The architecture supports the well known ACID-properties (durability currently isn't guaranted if the transaction crashes) and Snapshot Isolation through MVCC which in turn supports N-reading transactions in parallel to currently 1-write transaction without any locking. Supporting N-write transactions is in the works as well as the current work on indexes to support a Brackit binding which in turn supports XQuery and the XQuery Update Facility. The CoW-approach used for providing Snapshot Isolation through MVCC is especially well suited for flash-disks (sequential writes and random reads). We support several well known versioning strategies (incremental, differential, full).
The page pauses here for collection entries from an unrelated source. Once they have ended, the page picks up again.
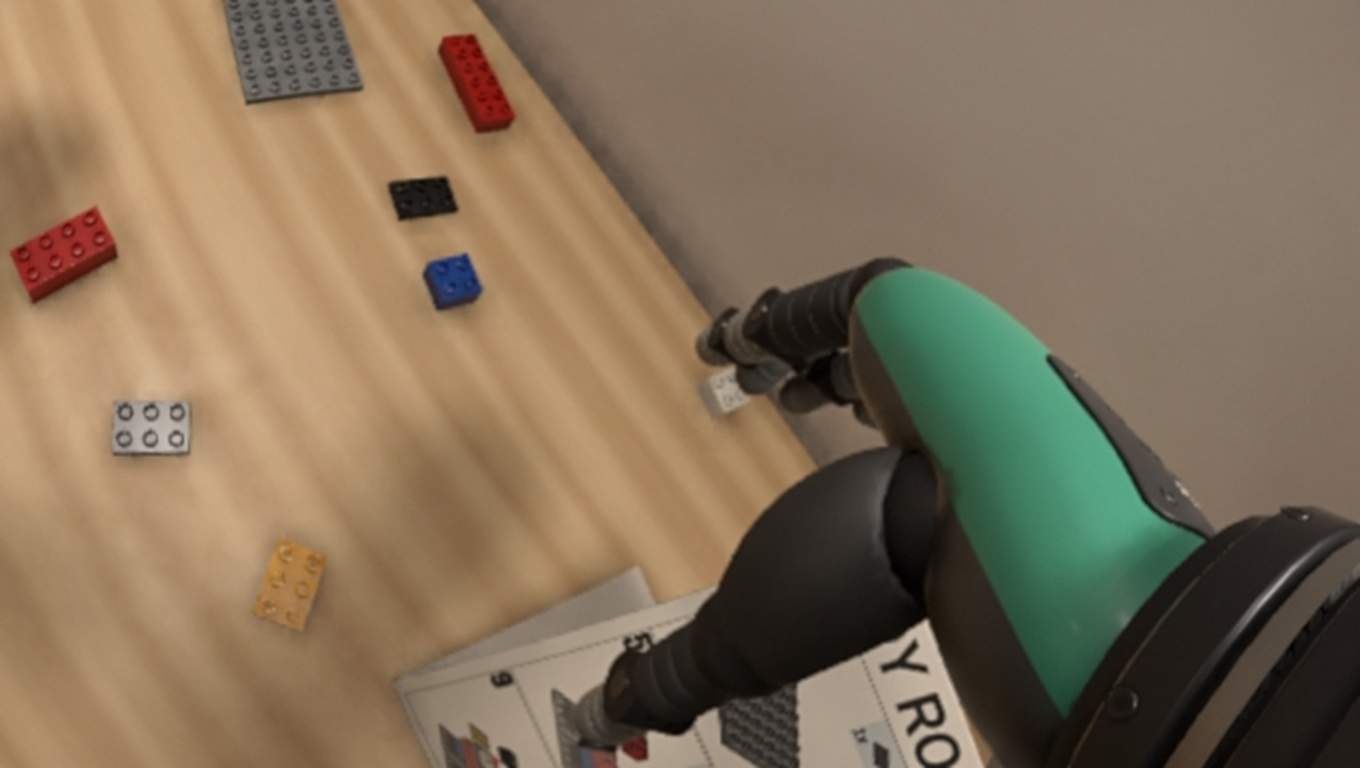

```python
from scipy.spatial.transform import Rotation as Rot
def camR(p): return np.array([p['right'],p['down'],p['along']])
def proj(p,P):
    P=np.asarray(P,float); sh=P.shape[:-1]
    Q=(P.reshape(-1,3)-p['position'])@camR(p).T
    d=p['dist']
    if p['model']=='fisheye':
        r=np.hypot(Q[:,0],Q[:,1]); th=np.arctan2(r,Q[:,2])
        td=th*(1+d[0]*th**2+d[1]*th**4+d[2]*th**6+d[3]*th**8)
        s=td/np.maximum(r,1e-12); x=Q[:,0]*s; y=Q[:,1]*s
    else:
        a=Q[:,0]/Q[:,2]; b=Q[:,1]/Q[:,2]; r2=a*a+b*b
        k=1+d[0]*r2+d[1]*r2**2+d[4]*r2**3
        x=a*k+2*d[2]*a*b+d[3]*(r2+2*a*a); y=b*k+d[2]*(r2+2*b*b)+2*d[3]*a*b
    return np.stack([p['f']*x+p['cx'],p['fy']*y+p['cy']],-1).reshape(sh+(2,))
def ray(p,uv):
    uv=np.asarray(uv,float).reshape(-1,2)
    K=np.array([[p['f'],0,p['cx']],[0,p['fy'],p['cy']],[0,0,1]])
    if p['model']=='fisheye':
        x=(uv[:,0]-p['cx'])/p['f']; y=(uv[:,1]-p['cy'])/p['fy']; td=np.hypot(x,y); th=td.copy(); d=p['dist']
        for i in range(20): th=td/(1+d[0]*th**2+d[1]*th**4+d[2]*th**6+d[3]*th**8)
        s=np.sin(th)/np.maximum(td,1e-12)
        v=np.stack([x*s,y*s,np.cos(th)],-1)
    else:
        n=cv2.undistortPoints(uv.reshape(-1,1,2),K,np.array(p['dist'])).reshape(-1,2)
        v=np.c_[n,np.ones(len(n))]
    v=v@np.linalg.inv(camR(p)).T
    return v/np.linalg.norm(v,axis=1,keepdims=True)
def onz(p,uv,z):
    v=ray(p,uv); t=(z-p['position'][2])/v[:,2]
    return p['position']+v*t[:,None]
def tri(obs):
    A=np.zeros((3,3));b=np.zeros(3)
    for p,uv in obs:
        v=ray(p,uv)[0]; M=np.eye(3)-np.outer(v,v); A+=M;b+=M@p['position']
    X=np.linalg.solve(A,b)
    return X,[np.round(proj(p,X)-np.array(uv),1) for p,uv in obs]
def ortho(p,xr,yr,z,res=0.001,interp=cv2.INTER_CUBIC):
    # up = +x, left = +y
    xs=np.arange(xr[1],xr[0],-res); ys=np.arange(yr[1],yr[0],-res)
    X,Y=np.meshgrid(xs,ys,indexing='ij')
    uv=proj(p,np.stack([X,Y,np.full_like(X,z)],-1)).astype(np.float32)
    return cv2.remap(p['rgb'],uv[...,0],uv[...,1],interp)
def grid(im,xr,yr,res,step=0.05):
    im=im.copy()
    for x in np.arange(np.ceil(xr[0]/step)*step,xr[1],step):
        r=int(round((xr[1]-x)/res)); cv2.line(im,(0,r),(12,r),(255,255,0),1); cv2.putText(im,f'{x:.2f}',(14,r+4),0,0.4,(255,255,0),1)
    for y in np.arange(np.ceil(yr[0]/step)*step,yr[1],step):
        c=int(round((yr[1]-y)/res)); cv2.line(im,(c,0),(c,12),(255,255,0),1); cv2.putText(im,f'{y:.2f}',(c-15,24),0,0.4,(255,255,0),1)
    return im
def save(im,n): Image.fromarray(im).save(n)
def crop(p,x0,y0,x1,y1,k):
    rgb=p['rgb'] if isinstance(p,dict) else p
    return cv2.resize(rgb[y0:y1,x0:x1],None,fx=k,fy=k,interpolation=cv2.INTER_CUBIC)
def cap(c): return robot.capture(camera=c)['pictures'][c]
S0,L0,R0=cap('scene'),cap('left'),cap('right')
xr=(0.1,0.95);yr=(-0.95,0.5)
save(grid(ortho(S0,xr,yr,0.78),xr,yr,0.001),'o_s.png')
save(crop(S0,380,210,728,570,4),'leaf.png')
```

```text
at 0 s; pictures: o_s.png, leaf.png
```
The main features in a nutshell are:

  • import of differences between a resource stored in Sirix and a new version thereof in the form of an XML-document, another Sirix resource or in the future a JSON-document (for instance we imported two versions of an AST, a small set of sorted Wikipedia articles by revision-timestamps and a predefined time interval which is used to decide when to store a new revision)
  • an ID-based diff-algorithm which detects differences between two revisions/versions of a single resource in Sirix (for instance used by interactive visualizations thereof)
  • several well known versioning strategies which might adapt themselves in the future according to different workloads => thus any revision can simply be serialized, queried...
  • supports indexes (whereas we are currently working on more sophisticated typed, user defined or "learned" CoW B+-indexes -- also needs to be integrated into the Brackit-binding)
  • supports XQuery (through Brackit(.org))
  • supports the XQuery Update Facility (through Brackit(.org))
  • supports temporal axis as for instance all-time::, past::, past-or-self::, future::, future-or-self::, first::, last::, next::, previous:: as well as extended functions, as for instance doc(xs:string, xs:int) to specify a revision to restore with the second argument.
  • Path rewrite optimizations for the descendant::- and descendant-or-self:: axis to support the Brackit-binding
  • a GUI incorporates several views which are visualizing either a single revision or the differences between two or more revisions of a resource (an XML-document imported into the native format in Sirix)
  • (naturally) implements a form of MVCC and thus readers are never blocked
  • single write-transaction in parallel to N read-transactions on the same resource
  • in-memory- or on-disk-storage
  • the page-size isn't padded until a predefined size is reached. Instead only necessary bytes are written.

Donations

If you ever think this software does anything good and is of use to you, you might consider donating something to this wonderful "This Star Won't Go Out" Foundation at http://tswgo.org.

Future

A bunch of work includes the current index-structures:

  • We are currently refactoring our work on index-structures. Instead of providing text-value/attribute-value and an element index, we will shortly provide an infrastructure which allows the specification of path-restricted indexes, restricted on specific atomic values/QNames and so on. Furthermore the index-structures will be typed indexes. Once these additions have been added, we will work hard on the integration in Brackit and build a sophisticated set of rewriting-rules.
  • Besides, we will probably change the index-structures based on a threshold value to switch between an AVLTree (for instance which is much better suited for updates in comparison to B+-trees and derivates) or a special version of a CoW-B+-tree, which trades a possibly small reading bottleneck for faster updates (path-copying will be much cheaper).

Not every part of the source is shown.